The BBC has pulled from the schedules a controversial documentary which claims ‘spin’ was used on behalf of the royal family to win favour with the public after the death of Princess Diana.
Radio Times understands that the decision to postpone BBC2’s transmission of Reinventing The Royals came after an intervention from lawyers known to represent senior members of the royal family, including the Prince of Wales and the Duchess of Cornwall.
The BBC2 documentary is presented by Steve Hewlett, who was the editor of Panorama when the programme’s interview with Princess Diana in 1995 sparked a crisis in relations between the BBC and the royal family.
Unlike most programmes about the royal family since then, Reinventing the Royals has been made without the close cooperation or involvement of Buckingham Palace or Clarence House.
The Corporation’s relations with the royals have been fragile since ‘Queen-gate’ in 2007 when the controller of BBC1 resigned over a misleading trailer for a fly-on-the-wall film about the monarch.
Radio Times understands that the new two-part documentary, which was to have started on Sunday January 4 at 9pm, was seen and approved by senior executives at BBC2 before it was given such a prestigious prime time slot.
The decision to postpone the broadcast until later in the New Year is believed to have been taken by James Harding, head of BBC news and current affairs. Danny Cohen, BBC director of television is also understood to have seen the film.
The postponement decision was taken after the programme was included in schedules released by the BBC for inclusion in television listing magazines. Extensive details of the programme are revealed, however, in an article published exclusively in the new issue of Radio Times written by Mr Hewlett.
He says the documentary includes the first-ever television interview with Sandy Henney, who was press secretary to Prince Charles at the time of Diana’s death. In the interview, Ms Henney, who was in London in the days after the Princess’s death, says: “I remember briefing one of our private secretaries on the phone saying, ‘I know you’re seeing this on television but you really have to be here to feel the atmosphere. The people here are really anti-monarchy.’ I was really worried about where it was going to go.”
Ms Henney goes on to describe how the Prince of Wales’ public image was in tatters when she took up her post in 1993: “He was getting some pretty virulent criticism – bad father, unloving husband.
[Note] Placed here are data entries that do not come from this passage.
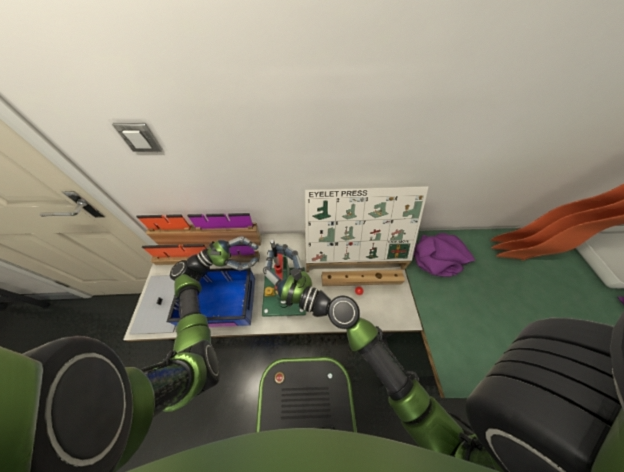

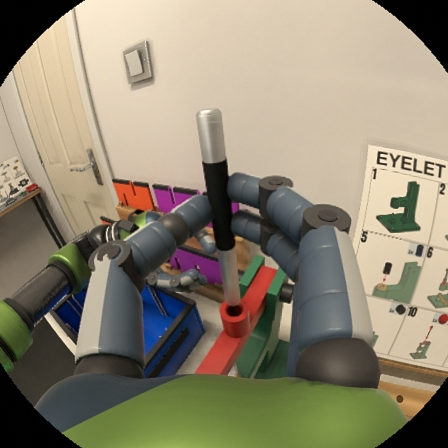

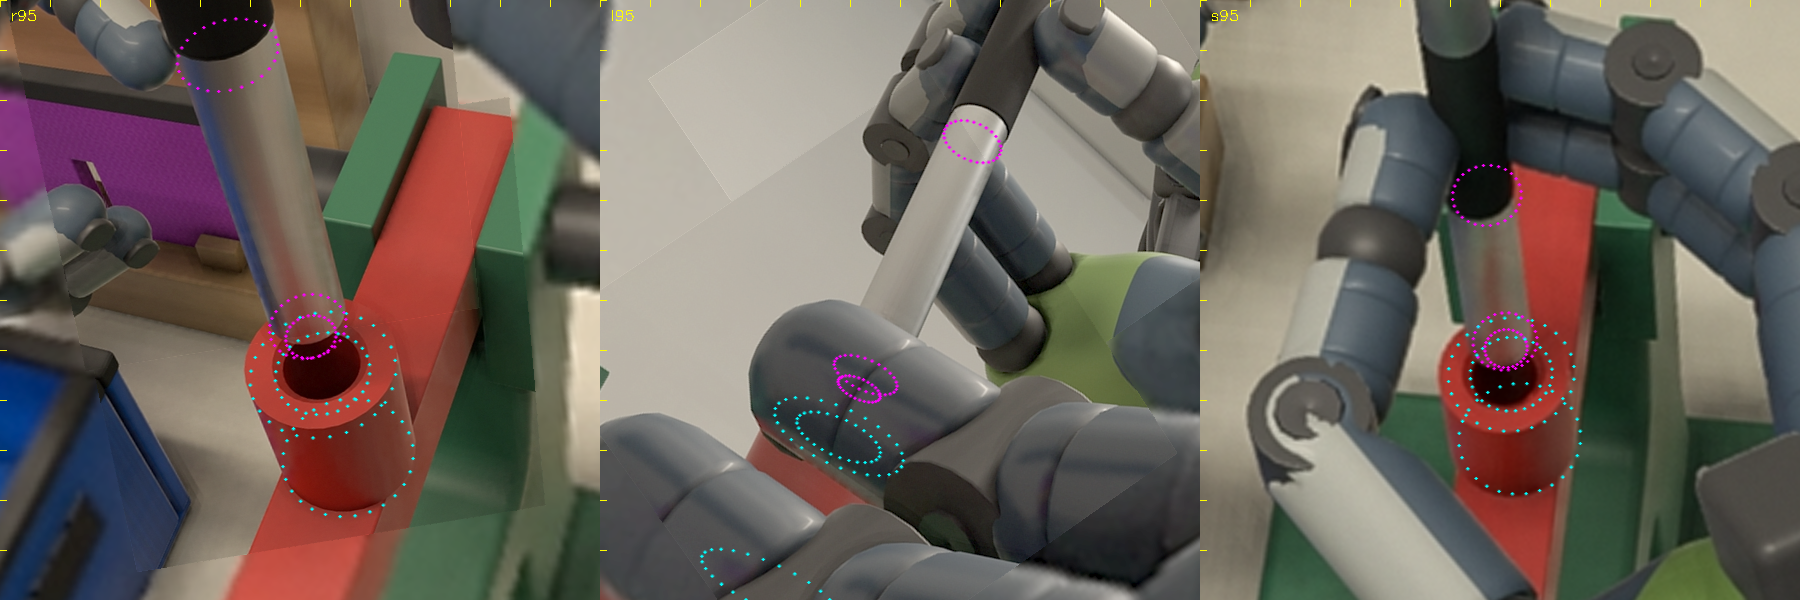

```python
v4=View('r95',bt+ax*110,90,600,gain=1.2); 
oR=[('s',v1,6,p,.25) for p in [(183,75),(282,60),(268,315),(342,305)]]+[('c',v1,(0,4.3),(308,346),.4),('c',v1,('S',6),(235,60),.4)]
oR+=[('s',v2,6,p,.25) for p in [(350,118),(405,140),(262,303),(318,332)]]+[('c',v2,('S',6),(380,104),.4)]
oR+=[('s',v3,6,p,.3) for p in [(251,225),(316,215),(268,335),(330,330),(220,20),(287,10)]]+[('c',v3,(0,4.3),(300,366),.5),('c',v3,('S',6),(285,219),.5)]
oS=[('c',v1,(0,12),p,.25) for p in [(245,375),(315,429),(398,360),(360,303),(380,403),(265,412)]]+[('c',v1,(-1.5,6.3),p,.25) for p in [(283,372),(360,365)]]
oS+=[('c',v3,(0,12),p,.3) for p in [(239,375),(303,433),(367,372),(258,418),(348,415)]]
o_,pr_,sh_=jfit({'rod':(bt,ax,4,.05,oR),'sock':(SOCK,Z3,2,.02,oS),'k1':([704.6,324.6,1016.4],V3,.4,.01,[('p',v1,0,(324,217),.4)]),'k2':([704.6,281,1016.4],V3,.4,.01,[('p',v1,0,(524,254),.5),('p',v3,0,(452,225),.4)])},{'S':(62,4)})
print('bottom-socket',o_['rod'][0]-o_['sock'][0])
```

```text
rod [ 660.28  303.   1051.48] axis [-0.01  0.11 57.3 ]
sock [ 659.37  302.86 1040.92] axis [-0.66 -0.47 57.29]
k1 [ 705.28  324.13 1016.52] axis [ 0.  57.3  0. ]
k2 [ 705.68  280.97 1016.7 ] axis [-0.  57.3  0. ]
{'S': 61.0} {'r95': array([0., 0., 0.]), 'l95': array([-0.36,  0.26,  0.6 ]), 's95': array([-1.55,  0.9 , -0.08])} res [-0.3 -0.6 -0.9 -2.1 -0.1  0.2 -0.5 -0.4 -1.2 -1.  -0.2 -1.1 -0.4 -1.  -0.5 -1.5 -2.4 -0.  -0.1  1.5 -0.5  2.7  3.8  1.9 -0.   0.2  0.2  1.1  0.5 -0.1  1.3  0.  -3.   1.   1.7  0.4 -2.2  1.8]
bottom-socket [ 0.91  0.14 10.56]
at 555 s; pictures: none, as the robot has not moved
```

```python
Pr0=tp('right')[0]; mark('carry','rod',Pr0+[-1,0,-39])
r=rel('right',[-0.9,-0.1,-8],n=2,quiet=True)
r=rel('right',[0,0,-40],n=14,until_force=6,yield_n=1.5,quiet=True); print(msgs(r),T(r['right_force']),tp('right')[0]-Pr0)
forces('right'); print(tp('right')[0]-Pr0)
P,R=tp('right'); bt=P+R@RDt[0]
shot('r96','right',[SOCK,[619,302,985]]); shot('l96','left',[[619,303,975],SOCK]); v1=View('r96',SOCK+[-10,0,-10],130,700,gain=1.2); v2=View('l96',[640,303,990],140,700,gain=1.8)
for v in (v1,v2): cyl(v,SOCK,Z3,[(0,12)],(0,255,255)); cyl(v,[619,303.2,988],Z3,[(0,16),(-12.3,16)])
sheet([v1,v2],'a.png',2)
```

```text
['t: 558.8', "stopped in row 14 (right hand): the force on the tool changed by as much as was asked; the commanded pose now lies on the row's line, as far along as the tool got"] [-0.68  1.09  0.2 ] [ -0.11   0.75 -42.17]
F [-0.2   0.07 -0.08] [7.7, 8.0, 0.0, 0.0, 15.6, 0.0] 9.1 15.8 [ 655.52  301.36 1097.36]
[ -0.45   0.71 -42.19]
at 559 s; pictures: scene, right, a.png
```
I think he was pretty hurt… if you’ve got a middle-aged balding man and a beautiful princess, it’s a no-brainer as to who is going to get the media coverage.”
Mr Hewlett says in his article for Radio Times that Prince Charles hired Mark Bolland from the Press Complaints Commission to act as entirely new sort of a royal media manager – a spin doctor. He quotes one royal commentator describing Mr Bolland as a genius who was very good at pulling strings and playing with the press but whom Princes William and Harry called ‘Blackadder”.
Mr Bolland tried to repair his client’s battered image, says Mr Hewlett, by taking every opportunity to show his different side as a single parent and caring father. His other principal objective was to bring about a degree of public acceptance for the woman the Prince described as a ‘non-negotiable’ part of his life – Camilla Parker Bowles – a campaign known to palace insiders as ‘Operation Mrs PB’.
In the article for Radio Times, Mr Hewlett says Prince William was left distraught when details of his first meeting with Mrs Parker-Bowles at St James Palace made headlines in the Sun ten months after his mother’s death, just before his 16th birthday: ‘The first Sandy Henney over in the press office knew of the meeting was when Sun reporter Charles Rae telephoned her. She had to break the news to William that The Sun had the story.”
Ms Henney says in her interview for the documentary: “He (William) was understandably really upset because it was private. And apart from being angry and upset that this had got out, he wanted to know how it had happened.”
Mr Hewlett writes: “In fact news of the meeting had leaked accidentally from one of Camilla’s staff but all the detail, Rae says, was furnished by Bolland – a version of events Bolland wholly rejects. In any case, Henney describes it as a ‘defining moment’ for Prince William, who felt as if he had been used to further his father’s interests.”
The programme also includes an interview with Tom Bradby, a one-time royal correspondent and personal confidant of the princes, now ITV’s political editor, who says the princes have never lost their disdain for the press. ‘William and Harry were very angry. They thought that the media had hounded their mother to death. I don’t mean they vaguely thought that – they actually thought that’s what had happened.”
Mr Hewlett says: “For William, protecting his personal privacy and that of his family has perhaps understandably become a virtual obsession. But with anything not classed as ‘public duty’ regarded as off limits, and in a new media age dominated by the internet, with all the accompanying expectations of openness and transparency, there are real concerns even within the royal household over the sustainability of William’s approach. Can a future monarch be so media shy in the modern age? Many doubt it.”
The BBC said in a brief statement today that the programme was being delayed into the New Year “until a number of issues including use of archive footage” were resolved.